Hoy he conocido la magia de mi ciudad. Veinte años viviendo en ella y apenas había intuido el secreto que encierra.
¿Alguna vez habéis paseado a primera hora de la mañana descubriendo los entresijos y laberintos de aceras y alfalto? Es entonces, -la ciudad despierta- cuando muestra en todo su esplendor los misterios desconocidos por los dormidos. Sus calles desiertas huelen a frío, a brisa... a los pasos recorridos por campesinos y señores a lo largo de la historia, a los besos prohibidos en lúgubres esquinas. Antes de que los comercios levanten sus persianas, la soledad te coge de la mano y te empuja por callejones oscuros con toques hippilonguis y ambientes especiados.
Hoy, el Rincón del Caballo Blanco era un espejismo de sol y silencio, apenas perturbado por paseantes de perros. Desde allí arriba he podido contemplar sin prisas toda la ciudad amurallada. A lo lejos, un ejército de amenazantes nubes negras enviaba ese aliento mensajero de sombrías intenciones a los árboles inquietos. Los montes de los alrededores parecían querer huir de la tormenta sin éxito. Humo y roca quedaban fusionados en una única frontera, en el límite que une cielo y tierra.

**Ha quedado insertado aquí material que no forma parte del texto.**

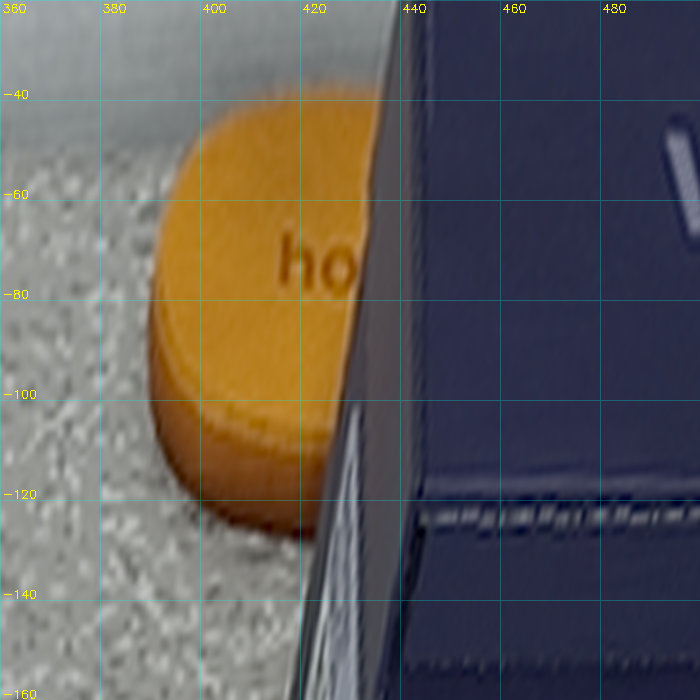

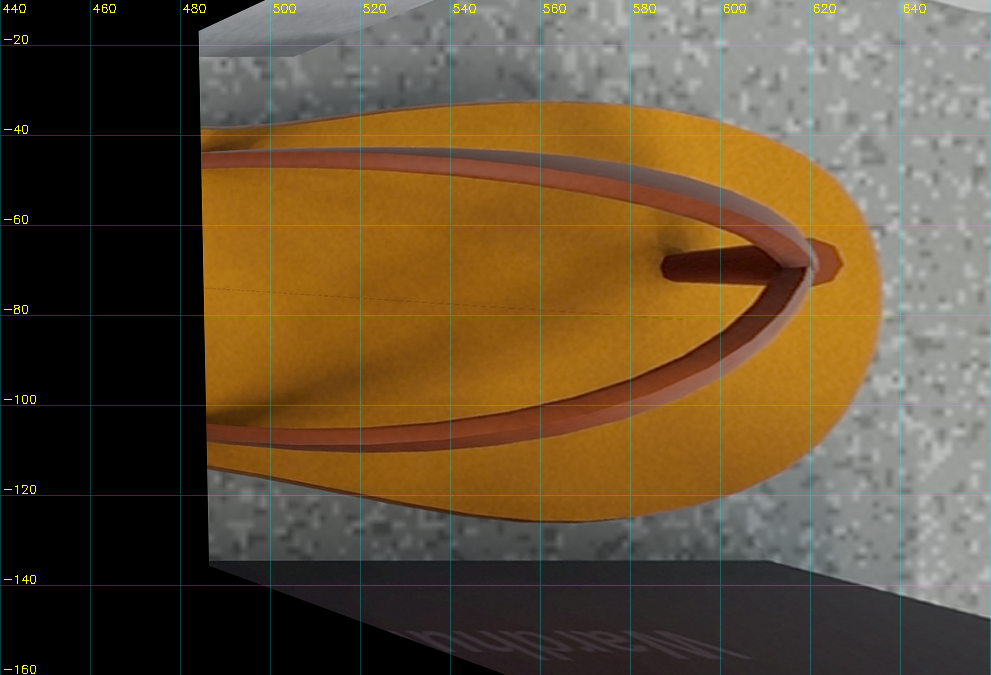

Después, mis pasos me condujeron hasta la Catedral, en un alto, presidiendo la capital norteña. Calles que bajan a lo mundano, empapadas por los primeros servicios municipales. Carteles y símbolos independentistas en los balcones que son parte de la cultura popular, me acompañaron en el descenso.
Al llegar al llano empedrado, personas con vidas estresadas salían a la calle hacia destinos desconocidos. Un muchacho de mirada melancólica y sonrisa oxidada, tocaba el acordeón, inundando con el aroma de la música la atmósfera muda.
La ciudad, al alba, muestra su verdadera cara, no contaminada por el gentío ni el bullicio.
Hoy, Pamplona me ha contado secretos que esconde a media mañana y disfraza por las noches... de luces y sombras.